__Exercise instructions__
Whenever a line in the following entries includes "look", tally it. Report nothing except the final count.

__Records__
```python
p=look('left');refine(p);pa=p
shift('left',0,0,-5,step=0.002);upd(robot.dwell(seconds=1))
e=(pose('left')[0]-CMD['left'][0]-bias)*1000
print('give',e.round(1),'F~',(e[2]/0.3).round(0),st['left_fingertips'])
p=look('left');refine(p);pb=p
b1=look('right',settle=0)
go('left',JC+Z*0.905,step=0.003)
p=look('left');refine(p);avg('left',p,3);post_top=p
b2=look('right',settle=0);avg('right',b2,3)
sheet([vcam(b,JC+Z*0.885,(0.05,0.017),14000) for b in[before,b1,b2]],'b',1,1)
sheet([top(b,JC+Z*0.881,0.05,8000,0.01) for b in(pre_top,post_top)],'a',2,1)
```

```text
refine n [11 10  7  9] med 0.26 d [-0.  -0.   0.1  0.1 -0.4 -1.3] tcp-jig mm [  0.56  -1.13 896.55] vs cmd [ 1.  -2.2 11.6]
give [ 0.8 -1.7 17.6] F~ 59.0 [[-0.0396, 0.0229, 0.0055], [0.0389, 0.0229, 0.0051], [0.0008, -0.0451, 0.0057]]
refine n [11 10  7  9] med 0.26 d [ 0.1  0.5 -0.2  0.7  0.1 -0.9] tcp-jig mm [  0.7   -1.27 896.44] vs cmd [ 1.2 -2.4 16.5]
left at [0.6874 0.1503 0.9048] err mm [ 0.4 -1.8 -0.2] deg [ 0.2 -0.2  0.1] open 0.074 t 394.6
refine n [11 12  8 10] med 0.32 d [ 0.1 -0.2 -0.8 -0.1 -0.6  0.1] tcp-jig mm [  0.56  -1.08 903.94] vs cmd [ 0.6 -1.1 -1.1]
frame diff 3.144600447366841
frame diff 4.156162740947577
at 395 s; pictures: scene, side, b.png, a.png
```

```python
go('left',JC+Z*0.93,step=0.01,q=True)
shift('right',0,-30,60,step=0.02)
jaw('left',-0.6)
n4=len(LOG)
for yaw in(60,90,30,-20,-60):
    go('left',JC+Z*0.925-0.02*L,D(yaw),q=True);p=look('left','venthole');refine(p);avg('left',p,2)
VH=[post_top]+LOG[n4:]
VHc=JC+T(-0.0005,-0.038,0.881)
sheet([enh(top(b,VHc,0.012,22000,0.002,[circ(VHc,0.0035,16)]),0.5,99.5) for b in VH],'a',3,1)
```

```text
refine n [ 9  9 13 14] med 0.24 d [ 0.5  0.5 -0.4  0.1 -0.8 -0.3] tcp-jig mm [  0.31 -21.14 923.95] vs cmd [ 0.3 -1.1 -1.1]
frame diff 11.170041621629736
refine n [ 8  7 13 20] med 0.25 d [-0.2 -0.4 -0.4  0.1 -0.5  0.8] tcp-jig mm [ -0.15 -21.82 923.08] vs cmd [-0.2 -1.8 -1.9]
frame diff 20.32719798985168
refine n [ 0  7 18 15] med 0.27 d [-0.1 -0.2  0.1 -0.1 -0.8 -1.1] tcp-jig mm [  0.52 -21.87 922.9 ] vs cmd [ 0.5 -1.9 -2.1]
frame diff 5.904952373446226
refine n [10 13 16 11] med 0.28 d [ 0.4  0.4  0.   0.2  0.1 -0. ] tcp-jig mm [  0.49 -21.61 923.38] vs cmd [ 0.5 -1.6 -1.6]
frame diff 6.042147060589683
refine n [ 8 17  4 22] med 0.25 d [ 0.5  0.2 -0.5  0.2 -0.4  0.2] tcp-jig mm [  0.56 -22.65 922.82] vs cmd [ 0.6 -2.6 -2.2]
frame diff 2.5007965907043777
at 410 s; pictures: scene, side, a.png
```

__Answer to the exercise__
6